Moore was aboard the Dubawi colt at the first, in the Group 3 Ballysax Stakes (2,000m) in Leopardstown, Ireland on May 11 while it was Wayne Lordan in the driving seat at his impressive Derby Trial win over the same course and distance six weeks later.
When both Delacroix and The Lion In Winter were entered in the £1.5 million (S$2.6 million) Group 1 Epsom Derby (2,400m) on June 7 (10.30pm Singapore time), alongside Ballysax runner-up Lambourn, punters had already made up their minds.
Delcroix had displaced The Lion In Winter as the flavour of the month, and was installed as the new 3-1 favourite while The Lion Of Winter had drifted to 9-1 for a Derby paying homage this year to late racing mogul, the Aga Khan.
However, the riders for O'Brien's duo were still left blank until declaration time on June 4, presumably with Moore still in a quandary.
But, the four-time World's Best Jockey eventually jumped on the Delacroix bandwagon, too, while Colin Keane, who recently proved an astute replacement for the Gosdens on Field Of Gold in the Irish Guineas, will team up with The Lion In Winter for the first time.
Having given his No. 1 jockey carte blanche, O'Brien respected his choice, but said it could have gone either way, adamant that The Lion In Winter had legitimate excuses in the Dante.
"The Dante was delayed. It's the kind of trial we thought we could run The Lion In Winter in," said the Irish master trainer.
"He ran in York before, it was a flat track. We thought it was going to suit him, we knew there was going to be drastic improvement from it, literally.

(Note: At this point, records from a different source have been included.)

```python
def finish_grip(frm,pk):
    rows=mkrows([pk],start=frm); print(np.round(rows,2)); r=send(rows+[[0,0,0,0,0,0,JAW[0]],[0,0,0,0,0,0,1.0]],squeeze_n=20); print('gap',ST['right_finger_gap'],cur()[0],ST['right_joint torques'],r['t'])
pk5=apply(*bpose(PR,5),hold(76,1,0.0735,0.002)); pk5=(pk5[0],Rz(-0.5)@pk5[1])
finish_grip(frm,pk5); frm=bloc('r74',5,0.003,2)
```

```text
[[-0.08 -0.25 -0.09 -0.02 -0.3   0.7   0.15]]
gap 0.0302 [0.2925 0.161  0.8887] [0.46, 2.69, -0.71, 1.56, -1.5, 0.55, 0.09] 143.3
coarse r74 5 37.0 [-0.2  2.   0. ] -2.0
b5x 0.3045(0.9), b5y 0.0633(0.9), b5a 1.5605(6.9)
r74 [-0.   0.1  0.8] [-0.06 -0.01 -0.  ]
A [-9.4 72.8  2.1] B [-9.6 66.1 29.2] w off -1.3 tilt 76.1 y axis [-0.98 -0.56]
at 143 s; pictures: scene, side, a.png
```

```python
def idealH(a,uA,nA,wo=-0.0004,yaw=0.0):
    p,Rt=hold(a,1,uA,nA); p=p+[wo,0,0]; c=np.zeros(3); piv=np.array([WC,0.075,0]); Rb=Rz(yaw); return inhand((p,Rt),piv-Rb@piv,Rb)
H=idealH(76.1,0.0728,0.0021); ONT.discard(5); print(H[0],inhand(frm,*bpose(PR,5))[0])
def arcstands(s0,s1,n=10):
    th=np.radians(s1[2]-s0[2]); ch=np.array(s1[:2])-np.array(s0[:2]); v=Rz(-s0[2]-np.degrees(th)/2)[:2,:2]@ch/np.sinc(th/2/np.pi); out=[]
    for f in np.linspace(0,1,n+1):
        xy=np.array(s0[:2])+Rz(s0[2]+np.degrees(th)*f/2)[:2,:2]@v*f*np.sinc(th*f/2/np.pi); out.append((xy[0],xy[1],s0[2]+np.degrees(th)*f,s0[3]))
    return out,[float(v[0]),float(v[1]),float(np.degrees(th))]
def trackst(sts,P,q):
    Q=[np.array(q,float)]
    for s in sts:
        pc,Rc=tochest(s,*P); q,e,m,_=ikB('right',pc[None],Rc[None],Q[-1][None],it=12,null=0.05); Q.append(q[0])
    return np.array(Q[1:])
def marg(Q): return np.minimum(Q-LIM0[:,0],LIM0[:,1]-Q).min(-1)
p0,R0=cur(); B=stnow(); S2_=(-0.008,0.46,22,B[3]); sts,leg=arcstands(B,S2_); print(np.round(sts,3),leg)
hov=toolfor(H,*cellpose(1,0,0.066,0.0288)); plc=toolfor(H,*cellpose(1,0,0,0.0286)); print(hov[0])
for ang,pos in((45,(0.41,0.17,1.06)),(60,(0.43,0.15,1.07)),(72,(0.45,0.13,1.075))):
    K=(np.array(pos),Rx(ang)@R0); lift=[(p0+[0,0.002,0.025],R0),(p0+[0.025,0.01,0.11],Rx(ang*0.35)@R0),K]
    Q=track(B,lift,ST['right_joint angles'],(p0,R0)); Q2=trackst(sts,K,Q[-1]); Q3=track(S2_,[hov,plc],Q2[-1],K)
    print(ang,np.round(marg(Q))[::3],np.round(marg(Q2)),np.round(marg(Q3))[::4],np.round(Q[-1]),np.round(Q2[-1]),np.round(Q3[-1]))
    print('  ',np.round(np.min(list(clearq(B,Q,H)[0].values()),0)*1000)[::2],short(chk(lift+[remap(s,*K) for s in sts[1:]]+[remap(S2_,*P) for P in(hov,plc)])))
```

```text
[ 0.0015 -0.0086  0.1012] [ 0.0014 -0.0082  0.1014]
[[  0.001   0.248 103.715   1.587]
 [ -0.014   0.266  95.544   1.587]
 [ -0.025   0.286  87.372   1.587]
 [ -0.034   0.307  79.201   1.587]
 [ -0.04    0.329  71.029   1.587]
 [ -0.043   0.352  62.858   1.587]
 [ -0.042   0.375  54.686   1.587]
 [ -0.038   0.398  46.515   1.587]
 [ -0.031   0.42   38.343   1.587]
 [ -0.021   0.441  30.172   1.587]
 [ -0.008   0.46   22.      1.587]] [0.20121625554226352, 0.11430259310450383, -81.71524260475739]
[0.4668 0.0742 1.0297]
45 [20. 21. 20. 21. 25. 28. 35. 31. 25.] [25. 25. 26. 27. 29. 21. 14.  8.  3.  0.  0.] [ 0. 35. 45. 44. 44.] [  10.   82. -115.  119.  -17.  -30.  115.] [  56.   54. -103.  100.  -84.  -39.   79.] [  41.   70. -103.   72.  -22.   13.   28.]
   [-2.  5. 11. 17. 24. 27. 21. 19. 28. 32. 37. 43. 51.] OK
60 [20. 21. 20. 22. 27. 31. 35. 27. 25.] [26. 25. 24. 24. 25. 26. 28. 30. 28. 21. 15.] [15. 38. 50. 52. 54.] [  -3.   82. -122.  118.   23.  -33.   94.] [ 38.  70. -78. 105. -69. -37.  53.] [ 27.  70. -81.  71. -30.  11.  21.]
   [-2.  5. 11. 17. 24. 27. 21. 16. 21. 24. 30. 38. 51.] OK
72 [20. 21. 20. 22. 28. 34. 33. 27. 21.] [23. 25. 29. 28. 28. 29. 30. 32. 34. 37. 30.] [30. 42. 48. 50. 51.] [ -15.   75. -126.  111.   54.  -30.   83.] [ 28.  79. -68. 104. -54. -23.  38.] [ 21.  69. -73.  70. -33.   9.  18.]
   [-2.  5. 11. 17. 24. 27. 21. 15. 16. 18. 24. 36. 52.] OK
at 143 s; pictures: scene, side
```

"It's only in the last 10 days that he's gone back into full work for the year. That's how far back he was."
The York feature hatched a surprise winner in Pride Of Arras, who is also among the 19 Derby runners, but O'Brien believes his ward could have finished closer.
"We thought if he didn't get chopped in the straight, he still might have finished third under a not too hard ride from Ryan," said O'Brien.
"Sometimes, you're better for a child to go wrong and not win than everything go right and win because you can't improve after that.
"So, all the things with his fitness, the way the race was run, the freshness and doing the extra work, all these could bring him forward drastically from York."
O'Brien, who is looking for a record-extending 11th Derby success, would not split his horses, but could understand why Moore jumped ship.
"It was very hard for Ryan to get off Delacroix. His two trials were both impressive and bold," he said.
"They have been good trials for us for a horse coming from Ireland.
"We always viewed him as a Derby horse last year. He got a mile well last year, we thought he'd know how to get a mile and a quarter, and it looks that way now.
"His two trials were run more slowly than we would have liked. We would've maybe seen a little bit more, but he can't do more.
"He relaxed and quickened and won both of them very easily."